Ikeba nodded to herself. She knew all this; it was merely a way to dance into the heart of the matter. "And you still haven't really answered my question," she noted. "All right— family, profession, support. Now, why are you
really
going? Is it the romance of it? The adventure? The pioneer spirit in the genes?"

He stared at her, realizing now what this was all about. In the hundreds of hours of this back on Earth they'd not been able to really peg him, neatly pigeonhole him as they had most of the others. They knew enough to see that they didn't really know his guts, and they insisted on it. It was a price they demanded for a ticket outward bound.

He sighed. "All right. Yes, it's all of those things. Certainly I've dreamed of this long before it was possible or anyone ever thought of it. Still, you're right. Cutting the bonds to Mother Earth and its culture—and this is still Mother Earth, really—can be difficult to do for many people without some sort of religious-style fervor. I understand that. It's not so for me. Laying aside the leading-edge business, and the romance, it's a new start."

"For yourself?"

"No. For people. We've made a mucking bloody mess of things over the past few centuries. We're dead in the water, going nowhere if not out to the stars. Half the population or more is permanently on drugs. Robotics and automated agriculture on Earth and in orbit have eliminated the need of the human race to breed, and that was the only thing left for us even centuries ago. The so-called civilized world leaves their flats, goes down and draws their drug ration and their dole, and sits around in happy mindless joy with some three-dimensional wallscreen shows on all four walls. Some bread and booze and the technological circus and their drugs is all they need. They don't produce, and they are managed by the drugs not to consume beyond what the system can support. Or they're involved in some communal cult of the month, with weird rituals and brainwashing themselves into doing naturally what the drugs do for the rest so they can think of themselves as morally superior to the masses.

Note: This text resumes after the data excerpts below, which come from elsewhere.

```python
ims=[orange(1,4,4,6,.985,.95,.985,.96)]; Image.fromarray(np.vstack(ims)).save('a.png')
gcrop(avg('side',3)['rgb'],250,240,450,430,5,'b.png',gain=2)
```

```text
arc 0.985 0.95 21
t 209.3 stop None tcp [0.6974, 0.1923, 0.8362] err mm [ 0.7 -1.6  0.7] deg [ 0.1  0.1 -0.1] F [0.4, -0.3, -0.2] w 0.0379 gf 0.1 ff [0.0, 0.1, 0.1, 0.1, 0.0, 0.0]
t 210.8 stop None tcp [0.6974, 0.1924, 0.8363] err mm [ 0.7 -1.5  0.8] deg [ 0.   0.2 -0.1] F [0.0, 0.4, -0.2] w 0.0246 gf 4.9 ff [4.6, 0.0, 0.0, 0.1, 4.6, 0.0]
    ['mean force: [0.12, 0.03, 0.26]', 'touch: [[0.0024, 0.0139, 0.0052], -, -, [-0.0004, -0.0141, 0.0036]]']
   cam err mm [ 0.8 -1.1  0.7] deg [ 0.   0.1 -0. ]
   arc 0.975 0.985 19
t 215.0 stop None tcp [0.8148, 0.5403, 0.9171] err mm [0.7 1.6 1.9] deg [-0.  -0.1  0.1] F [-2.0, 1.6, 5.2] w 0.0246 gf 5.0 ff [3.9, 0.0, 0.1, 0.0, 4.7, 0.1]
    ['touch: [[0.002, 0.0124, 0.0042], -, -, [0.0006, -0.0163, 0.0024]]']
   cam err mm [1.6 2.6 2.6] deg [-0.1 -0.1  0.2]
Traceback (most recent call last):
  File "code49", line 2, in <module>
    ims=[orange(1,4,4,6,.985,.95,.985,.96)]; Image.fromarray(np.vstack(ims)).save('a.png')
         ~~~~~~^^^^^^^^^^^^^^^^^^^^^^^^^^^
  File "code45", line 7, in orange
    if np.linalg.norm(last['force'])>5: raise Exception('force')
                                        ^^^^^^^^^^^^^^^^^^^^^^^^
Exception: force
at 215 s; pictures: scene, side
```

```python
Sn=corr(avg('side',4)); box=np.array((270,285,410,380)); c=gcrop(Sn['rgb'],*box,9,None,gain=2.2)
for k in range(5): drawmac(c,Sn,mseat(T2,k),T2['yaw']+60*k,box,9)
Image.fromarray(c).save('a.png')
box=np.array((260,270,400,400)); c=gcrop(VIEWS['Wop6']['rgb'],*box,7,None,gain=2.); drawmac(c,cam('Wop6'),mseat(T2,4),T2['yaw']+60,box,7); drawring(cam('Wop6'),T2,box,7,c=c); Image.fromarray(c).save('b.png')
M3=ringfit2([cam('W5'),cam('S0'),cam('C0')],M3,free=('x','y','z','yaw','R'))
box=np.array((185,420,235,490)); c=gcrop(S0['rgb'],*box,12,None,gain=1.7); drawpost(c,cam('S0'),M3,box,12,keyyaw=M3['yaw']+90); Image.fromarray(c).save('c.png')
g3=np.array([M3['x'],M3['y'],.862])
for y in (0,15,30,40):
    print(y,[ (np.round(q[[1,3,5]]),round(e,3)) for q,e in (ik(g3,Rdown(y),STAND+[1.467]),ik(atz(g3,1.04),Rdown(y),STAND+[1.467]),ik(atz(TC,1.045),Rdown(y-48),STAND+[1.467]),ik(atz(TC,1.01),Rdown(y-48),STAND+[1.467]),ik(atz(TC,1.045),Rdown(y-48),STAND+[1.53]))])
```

"The rest of the world, as usual, scrapes by in primitive subsistence while corrupt governments let them do it. We could feed the bloody world three times over and make 'em all fat pigs, yet much of the world is still starving, thanks to politics. The human race is a dead duck. Doc, and that's a fact."

"Some of the governments you call corrupt and primitive believe that the only way to keep human values alive is to limit technology and maintain a level of struggle," she noted, no emotion in her tone of voice. Still, it was clear he'd struck a nerve with her. Africa, after all, along with Asia, contained the bulk of such systems. "You must remember that this corporation is owned by eleven governments in common, including some you are putting down. Do you think they are hypocrites?"